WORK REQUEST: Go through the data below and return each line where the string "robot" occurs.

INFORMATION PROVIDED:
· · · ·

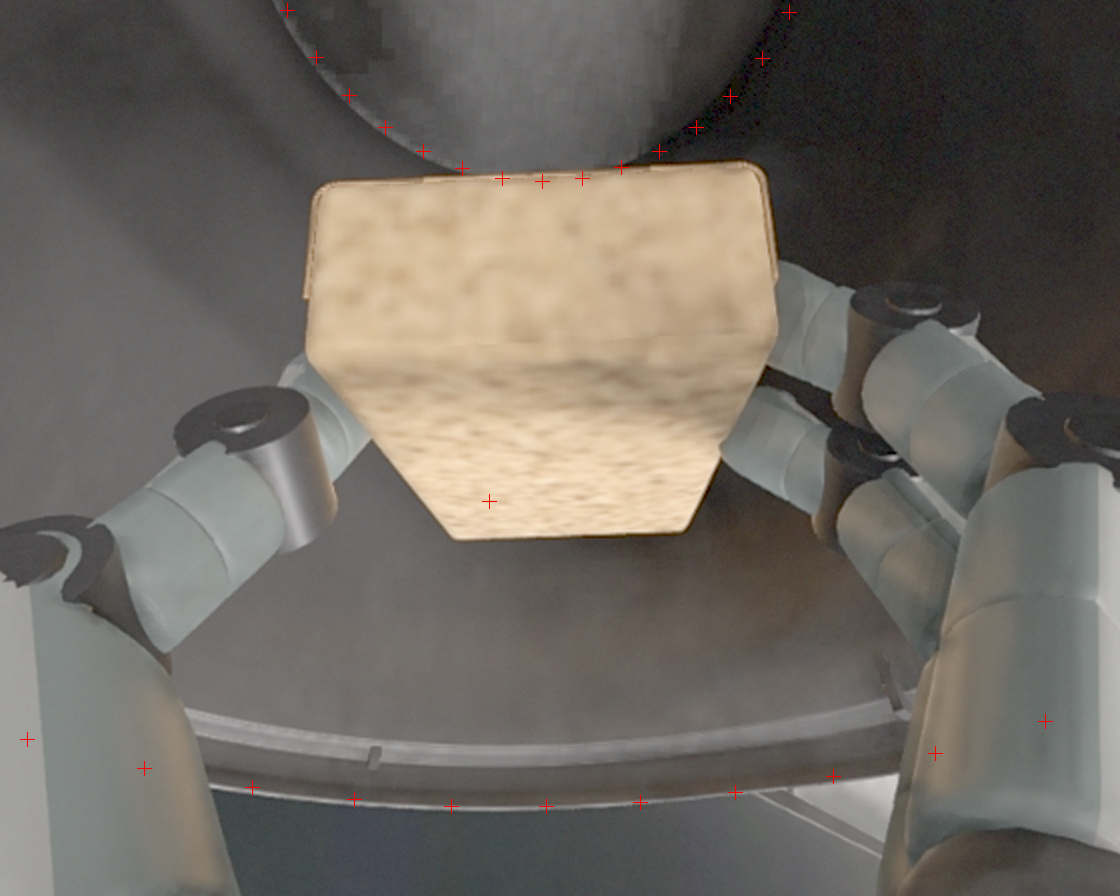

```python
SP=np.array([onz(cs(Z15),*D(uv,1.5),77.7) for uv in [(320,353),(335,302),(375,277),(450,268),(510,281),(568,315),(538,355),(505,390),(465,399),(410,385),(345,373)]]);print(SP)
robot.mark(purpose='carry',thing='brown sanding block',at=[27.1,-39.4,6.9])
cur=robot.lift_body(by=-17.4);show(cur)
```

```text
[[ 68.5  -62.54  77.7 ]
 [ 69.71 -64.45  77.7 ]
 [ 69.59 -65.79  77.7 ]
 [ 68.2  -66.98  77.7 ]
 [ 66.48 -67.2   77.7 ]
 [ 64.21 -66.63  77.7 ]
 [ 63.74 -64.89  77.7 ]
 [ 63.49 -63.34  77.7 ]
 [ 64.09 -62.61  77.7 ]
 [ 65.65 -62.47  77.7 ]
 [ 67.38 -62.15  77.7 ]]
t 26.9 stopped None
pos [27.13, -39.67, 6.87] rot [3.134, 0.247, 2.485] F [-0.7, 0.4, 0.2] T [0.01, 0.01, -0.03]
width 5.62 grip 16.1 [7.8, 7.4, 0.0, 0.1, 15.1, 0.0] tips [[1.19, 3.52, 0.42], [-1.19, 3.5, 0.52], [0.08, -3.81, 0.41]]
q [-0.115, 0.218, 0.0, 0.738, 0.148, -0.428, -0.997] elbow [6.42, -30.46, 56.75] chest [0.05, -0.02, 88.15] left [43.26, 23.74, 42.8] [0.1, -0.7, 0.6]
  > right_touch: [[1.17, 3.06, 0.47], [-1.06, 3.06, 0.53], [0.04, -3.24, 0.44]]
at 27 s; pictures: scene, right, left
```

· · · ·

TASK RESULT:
robot.mark(purpose='carry',thing='brown sanding block',at=[27.1,-39.4,6.9])
cur=robot.lift_body(by=-17.4);show(cur)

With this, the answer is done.